As for compensations, sure, there are a few (not hearing my dog bark to be out in the middle of the night is one my favourites, I’m never the one who has to get up at 2am). Yes, I’ve met lovely people because of my ears and done things I might not have done had things been different. But I and my friends would never say we were glad our deafness happened, and I would guess that 90% of the people your audiologist meets feel the same way. I’d say cut her some slack.
eileen
May 2, 2019
Teresa ~ I hope she reads limpingchicken, mainly so she will understand how her unthinking words affect others.
Penelope Beschizza
May 2, 2019
As a born deaf Deafie who embraced Deaf Identity in my ‘Being Deaf’ thesis process during Uni 43 years ago, it saddens me to see, as we enter the third decade of the 21st Century, such attitudes have not been picked up and corrected during that audiologist’s training.
You and I are analogue hearing aid users, which is why digital hearing aids are finding it hard to reach the sound neurone “Deep” in our brains.
I’m happy to have fabulous hypersensitive earmoulds and incredibly decorated hearing aids.
My profound hearing loss is doubly profound and I live with incessant tinny tinnitus 24/7 – no regrets as long my deafness is recognised as part of my whole being.

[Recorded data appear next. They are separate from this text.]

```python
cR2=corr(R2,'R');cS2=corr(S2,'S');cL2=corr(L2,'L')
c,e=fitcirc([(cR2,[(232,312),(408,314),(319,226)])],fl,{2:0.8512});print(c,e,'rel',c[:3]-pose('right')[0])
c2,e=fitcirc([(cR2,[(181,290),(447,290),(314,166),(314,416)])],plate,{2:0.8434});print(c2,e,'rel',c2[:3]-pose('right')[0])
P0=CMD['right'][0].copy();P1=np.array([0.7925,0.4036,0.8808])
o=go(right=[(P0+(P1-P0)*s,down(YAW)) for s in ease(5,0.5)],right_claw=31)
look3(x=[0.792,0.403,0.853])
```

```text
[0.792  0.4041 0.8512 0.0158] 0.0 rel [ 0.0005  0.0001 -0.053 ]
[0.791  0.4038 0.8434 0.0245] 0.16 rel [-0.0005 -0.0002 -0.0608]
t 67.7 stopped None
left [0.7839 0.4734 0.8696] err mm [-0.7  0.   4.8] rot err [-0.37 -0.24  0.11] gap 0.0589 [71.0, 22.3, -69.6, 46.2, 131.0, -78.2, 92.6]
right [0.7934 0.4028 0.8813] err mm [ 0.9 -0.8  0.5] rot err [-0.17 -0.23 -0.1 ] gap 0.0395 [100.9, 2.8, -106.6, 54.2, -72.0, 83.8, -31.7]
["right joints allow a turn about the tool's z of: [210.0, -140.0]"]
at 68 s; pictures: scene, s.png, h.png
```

Teresa, your article, your pain and drawings (luvvvv them) should be standard reading to all audiologists and professionals in Audiology.
Tim
May 2, 2019
Great post.
Unfortunately, there will never be a shortage of overbearing and presumptuous people, who will come lolloping into deaf space and presume to speak over us with their dreary sermons about how “awful” being deaf is. Their misplaced confidence often comes with a gruesomely patronising attitude.
Best thing to do is to just let them get on with their hysterical rendition of Lear on the heath, while we get on with enjoying the multiple deafgains.
Mike
May 3, 2019
The chances are that the audiologist concerned has rarely met people with Teresa’s insight. Hearing impaired people, who acquired deafness later in life, and who vastly outnumber deaf people who sign, will dominate the perceptions of such audiologists. Yes, Vera, we should cut some slack for such audiologists. But by the same thinking, we should equally cut the Teresas of this world some slack. It is they who are introducing a profoundly different perception of deafness, one which should be respected. Audiologists will be better off respecting and recognising the views of deaf people for whom there is nothing wrong with being deaf.
Vera
May 6, 2019
Mike, great comment. I love Teresa’s writing and I’m always recommending to my friends that they read the Limping Chicken, partly because of the insight it gives into the views of people who see deafness in a different way. But that experience isn’t my experience, and surely this blog is big enough for the both of us? I’m deaf too.
Maybe a better thing for the audiologist to have said would have been “unlucky, then, or maybe you don’t see it that way?” Then people like me would say “oh yes, absolutely” and feel that for once the audiologist was injecting a little empathy into the appointment, rather than just fixing the technology in my ears. And people like Teresa could say “oh no, I don’t think it’s unlucky at all – there is so much I have gained.”